Those are indeed the sort of fellows I was talking about. Perhaps some North Caucasian chaps who were initially religiously motivated and may even have gone abroad on jihad, but whose idealogical fervour burnt away, leaving little but a skill set useful only on a battlefield and a marked lack of the sort of socialisation that makes for a content civilian.

I'm concerned that military experience on the part of Georgians in the 2008 war might have been short-lived. And the Georgian armed forces did not exhibit the sort of game stats that are sought-after abroad.

They presumably did have some special operators and I guess a capable soldier might have left in disgust after the defeat. They lost a single SF trooper and had a lot of wounded from the company-sized formation that took part.

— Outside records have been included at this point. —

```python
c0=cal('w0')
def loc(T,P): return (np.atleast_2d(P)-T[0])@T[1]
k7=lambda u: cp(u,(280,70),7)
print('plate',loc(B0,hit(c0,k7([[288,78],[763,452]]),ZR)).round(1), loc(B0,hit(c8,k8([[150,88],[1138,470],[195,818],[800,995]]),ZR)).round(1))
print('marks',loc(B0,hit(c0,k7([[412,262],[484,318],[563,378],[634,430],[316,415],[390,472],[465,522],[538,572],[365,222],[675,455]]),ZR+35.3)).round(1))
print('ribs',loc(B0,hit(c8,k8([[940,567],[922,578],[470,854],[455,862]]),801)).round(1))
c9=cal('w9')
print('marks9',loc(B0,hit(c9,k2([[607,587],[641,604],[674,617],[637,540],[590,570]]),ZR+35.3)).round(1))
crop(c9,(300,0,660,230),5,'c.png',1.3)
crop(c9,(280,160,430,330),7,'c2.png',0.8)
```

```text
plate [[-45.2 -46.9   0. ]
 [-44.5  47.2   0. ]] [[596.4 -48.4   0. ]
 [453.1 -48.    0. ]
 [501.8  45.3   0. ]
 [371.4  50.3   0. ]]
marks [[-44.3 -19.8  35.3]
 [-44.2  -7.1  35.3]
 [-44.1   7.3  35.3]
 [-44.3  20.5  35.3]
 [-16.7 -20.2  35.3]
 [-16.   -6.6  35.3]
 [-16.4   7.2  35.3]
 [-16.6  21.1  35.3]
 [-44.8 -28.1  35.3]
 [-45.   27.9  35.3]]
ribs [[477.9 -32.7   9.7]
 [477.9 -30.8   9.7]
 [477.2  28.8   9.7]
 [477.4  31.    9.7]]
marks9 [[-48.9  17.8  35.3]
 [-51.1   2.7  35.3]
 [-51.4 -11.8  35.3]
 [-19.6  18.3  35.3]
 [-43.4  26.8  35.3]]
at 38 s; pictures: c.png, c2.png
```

As for any other prospects, I don't know what is a plausible way to go from 'disaffected highly-skilled soldier in Eastern Europe' to 'mercenary in the Middle East'. Where does someone like that go to get the contacts?

If he hires on as an at least marginally respectable PMC/PSC contractor, how does he get into contact with someone who can vouch for his trustworthiness (up to certain limits) and utter lack of scruples to the Arabic (and some French) speaking recruiters?

I'm not even ruling out ethnic Russians, as long as they have lived for several years outside Russia and taken part in some mercenary activity that Russia doesn't have any observable reason to be involved in. Anyone who has worked for a series of African warlords and dubious Middle Eastern sheiks is likely to be perceived as 'authentic'.

The paranoia over a hostile government-planted spy mostly extends to people who arrive with the right skill set more-or-less directly from a given country. They don't think that anyone will set up an operation going five years back in time, a period when no one had any reason to want to infiltrate their unknown group, and allow a spy to work as a mercenary and maybe even commit crimes in the eyes of his home government during that time.

In particular, anyone who has committed war crimes would be trusted not to be a spy working for any non-rogue state intelligence agency. Of course, he might be a self-interested, back-stabbing treacherous monster of a man, but they more or less assume this about all their higher-ranking members anyway.

They're likely to want to find men who have trained commando forces for particularly unsavoury African regimes or even the rebels in some civil war. That, or work for an actual criminal enterprise as a security guard.

Of course, the linguistic and cultural background of the recruiters means that they are only likely to find someone who has worked in the Middle East at some point. But if they find one man who has been a bona fide mercenary, they are likely to try to recruit a lot of his acquintances.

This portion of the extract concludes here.